"Arco", un film d'animation malin, mais pas que
"Arco", un film d'animation malin, mais pas que
Mercredi 22 octobre 2025 est sorti au cinéma le premier film du bédéaste français Ugo Bienvenu, qui puise dans de multiples références très générationnelles pour livrer un récit mélancolique.
Mercredi 22 octobre 2025 est sorti au cinéma le premier film du bédéaste français Ugo Bienvenu, qui puise dans de multiples références très générationnelles pour livrer un récit mélancolique.
Ce sont encore les vacances scolaires ; occupons nos amis les enfants, avec, par exemple, ce film qui s’intitule Arco, signé Ugo Bienvenu, que l'on connaissait jusque-là comme une jeune plume très douée de la bande dessinée française, et qui s’essaie donc à l’animation. On y reconnaît - peut-être trop et c’est un peu le problème - des tas d’ingrédients du film qui plaira aux petits et aux grands, mais toutes ces références cohabitent sans trop se mélanger, dans une forme d’indétermination et d’ambivalence bienvenue dans le champ de la fiction grand public.

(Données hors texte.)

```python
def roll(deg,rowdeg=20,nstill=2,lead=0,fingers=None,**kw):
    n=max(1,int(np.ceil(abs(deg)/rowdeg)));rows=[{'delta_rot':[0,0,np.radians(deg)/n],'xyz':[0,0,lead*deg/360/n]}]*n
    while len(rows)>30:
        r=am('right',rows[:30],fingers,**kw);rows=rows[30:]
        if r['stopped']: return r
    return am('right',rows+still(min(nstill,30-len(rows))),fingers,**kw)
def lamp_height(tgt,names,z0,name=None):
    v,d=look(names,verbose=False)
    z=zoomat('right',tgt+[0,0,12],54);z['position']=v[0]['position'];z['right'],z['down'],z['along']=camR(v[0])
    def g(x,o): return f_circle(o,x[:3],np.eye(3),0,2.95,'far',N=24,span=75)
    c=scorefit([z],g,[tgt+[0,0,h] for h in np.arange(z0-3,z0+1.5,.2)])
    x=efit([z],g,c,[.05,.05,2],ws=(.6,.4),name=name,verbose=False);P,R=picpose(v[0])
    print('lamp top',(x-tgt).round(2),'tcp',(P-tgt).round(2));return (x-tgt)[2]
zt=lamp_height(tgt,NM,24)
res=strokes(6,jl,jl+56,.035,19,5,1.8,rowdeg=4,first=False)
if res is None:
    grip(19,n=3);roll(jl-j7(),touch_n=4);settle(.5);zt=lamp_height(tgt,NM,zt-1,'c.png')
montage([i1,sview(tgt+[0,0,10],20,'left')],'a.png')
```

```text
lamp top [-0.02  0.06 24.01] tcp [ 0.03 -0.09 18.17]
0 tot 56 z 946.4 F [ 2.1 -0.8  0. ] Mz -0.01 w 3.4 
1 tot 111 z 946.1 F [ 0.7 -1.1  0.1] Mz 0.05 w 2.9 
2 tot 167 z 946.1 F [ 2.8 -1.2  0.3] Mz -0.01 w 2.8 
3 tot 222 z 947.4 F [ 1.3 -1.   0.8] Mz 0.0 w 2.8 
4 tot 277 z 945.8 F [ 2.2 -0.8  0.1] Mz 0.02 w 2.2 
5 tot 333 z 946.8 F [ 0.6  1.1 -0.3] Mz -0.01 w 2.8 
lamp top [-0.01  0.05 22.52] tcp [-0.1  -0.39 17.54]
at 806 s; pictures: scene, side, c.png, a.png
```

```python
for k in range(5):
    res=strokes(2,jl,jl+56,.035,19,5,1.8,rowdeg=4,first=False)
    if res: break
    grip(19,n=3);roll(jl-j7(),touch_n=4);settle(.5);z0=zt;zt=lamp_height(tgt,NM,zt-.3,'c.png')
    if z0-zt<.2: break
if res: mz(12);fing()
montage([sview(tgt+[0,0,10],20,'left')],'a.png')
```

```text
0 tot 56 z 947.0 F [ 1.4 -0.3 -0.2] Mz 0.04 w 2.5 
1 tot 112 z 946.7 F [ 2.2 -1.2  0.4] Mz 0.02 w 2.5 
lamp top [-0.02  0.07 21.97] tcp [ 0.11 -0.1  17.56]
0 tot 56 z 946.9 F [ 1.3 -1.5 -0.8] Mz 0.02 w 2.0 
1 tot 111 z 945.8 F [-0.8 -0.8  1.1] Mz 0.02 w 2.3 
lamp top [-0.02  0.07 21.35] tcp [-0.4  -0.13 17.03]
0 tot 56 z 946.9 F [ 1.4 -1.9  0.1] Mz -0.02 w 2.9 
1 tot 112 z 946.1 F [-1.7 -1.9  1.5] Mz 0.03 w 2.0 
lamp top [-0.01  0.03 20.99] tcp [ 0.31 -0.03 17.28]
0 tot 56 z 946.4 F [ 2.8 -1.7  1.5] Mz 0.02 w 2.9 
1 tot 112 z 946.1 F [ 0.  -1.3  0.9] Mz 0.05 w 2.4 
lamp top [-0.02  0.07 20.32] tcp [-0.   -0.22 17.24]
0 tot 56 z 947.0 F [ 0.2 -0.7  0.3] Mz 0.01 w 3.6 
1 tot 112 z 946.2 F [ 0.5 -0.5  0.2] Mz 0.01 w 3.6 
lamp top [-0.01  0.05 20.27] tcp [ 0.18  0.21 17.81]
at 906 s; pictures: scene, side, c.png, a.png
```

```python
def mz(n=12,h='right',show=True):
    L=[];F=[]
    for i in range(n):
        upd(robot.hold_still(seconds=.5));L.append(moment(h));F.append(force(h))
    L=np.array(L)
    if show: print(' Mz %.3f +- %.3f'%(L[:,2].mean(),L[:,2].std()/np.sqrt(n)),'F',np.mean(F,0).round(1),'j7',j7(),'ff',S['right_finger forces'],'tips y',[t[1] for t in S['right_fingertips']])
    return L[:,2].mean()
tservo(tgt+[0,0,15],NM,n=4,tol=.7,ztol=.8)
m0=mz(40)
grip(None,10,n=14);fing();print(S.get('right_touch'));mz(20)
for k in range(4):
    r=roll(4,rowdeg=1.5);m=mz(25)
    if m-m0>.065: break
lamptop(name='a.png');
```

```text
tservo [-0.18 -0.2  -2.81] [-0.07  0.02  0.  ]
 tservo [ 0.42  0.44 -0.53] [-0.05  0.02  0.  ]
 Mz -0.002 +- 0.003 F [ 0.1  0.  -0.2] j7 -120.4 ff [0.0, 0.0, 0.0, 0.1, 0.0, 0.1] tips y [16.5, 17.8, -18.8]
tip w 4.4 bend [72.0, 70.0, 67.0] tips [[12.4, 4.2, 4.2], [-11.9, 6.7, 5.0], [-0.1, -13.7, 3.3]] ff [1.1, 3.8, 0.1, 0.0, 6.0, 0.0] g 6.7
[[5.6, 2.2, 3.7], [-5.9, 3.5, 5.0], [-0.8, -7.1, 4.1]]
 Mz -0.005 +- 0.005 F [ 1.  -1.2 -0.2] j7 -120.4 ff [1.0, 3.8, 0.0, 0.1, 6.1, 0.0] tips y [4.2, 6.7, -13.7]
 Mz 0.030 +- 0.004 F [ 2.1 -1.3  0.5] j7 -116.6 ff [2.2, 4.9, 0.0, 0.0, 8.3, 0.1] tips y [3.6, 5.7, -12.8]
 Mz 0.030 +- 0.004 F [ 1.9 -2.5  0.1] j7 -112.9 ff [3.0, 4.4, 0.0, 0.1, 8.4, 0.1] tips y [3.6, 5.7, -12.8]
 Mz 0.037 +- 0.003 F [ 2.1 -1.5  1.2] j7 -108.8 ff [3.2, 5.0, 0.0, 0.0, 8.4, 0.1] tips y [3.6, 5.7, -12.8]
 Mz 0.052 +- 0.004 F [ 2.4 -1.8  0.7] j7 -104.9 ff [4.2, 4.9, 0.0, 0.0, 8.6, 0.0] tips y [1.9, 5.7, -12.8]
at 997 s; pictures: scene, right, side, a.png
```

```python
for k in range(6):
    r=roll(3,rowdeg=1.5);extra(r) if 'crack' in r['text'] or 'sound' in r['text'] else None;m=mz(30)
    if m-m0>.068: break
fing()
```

Cela commence dans le ciel. Arco vit avec sa sœur et ses parents dans une maison toute ronde perchée sur une très haute plateforme. Il dort en apesanteur chaque nuit, discute avec les oiseaux, et attend sa famille qui régulièrement part voyager dans le passé grâce à une combinaison et un diamant qui diffracte la lumière. Arco n’a pas encore douze ans, il n’a donc pas le droit lui, et pourtant il a très envie d’aller voir les dinosaures en vrai. Une nuit, il vole le matériel de sa sœur, et se lance. Le voilà atterri dans les années 2070, sur une planète en proie à des tempêtes et des méga feux, où les maisons sont protégées par des bulles activées en cas de danger, et où des robots doués d’intelligence artificielle s’occupent des tâches domestiques. Iris vit dans un de ces pavillons, avec son petit frère et un robot, Mikki, qui pallie les absences de ses deux parents, partis travailler ailleurs. C’est elle, qui, un jour de fugue, tombe sur Arco échoué dans la forêt. Les deux enfants s’apprivoisent, se parlent de leurs mondes respectifs, sous le regard curieux de trois personnages étranges munis de lunettes de soleil et de matériel souvent défectueux, qui se sont empressés de voler le fameux diamant d’Arco.
Râteliers
C’est vraiment un mélange assumé entre les films japonais de Miyazaki, et le cinéma américain des années 90, dont on imagine qu’ils ont largement influencé Ugo Bienvenu, né en 1987. Le futur nuageux dans lequel vit Arco ressemble au Château dans le ciel mâtiné de futurisme occidental, la musique symphonique dans laquelle baigne le film ressemble très fort aux bandes originales lyriques et foisonnantes du maître japonais. Le monde d’Iris, quant à lui, ressemble aux banlieues américaines faussement tranquilles où vivent de petits héros débrouillards bien connus, des jeunes gens dont les parents sont absents, qui rencontrent des méchants qui sont bêtes comme leurs pieds, et font l’apprentissage de la gravité, de la mélancolie et de la nostalgie auprès d’êtres fantastiques. Il y a ainsi dans Arco des séquences d’hommage, peut-être un peu collées/forcées à ET, le film de Spielberg, notamment quand la jeune fille ramène son nouveau compagnon évanoui sur son deux roues dans les rues nocturnes - le scooter électrique a seulement remplacé la bicyclette. On sent que le film, produit entre autres par l’actrice américaine Natalie Portman, s’est servi à tous les râteliers pour proposer une synthèse de tout ce qui a fait ses preuves, mais en tentant d’adapter tous ces motifs à des enjeux plus contemporains, en l’occurrence la crise climatique, qui est en réalité le seul danger réel que doivent affronter les héros.
Cette nécessaire adaptation crée des ratés parfois, elle rend obsolètes certains enjeux et personnages, notamment ce trio d’apparemment méchants, qui en réalité ne servent pas à grand-chose, à part à être drôles. De fait Arco est plus compliqué qu’il n’en a l’air, et fait se rencontrer deux mondes graphiques et narratifs, en les fondant dans le dessin très fin et coloré d’Ugo Bienvenu - l’un occidental et l’autre japonais. Ce mélange brouille finalement les morales et les dénouements faciles : beaucoup de choses y restent en suspens, et laissent le spectateur dans une forme d’inquiétude plutôt bienvenue.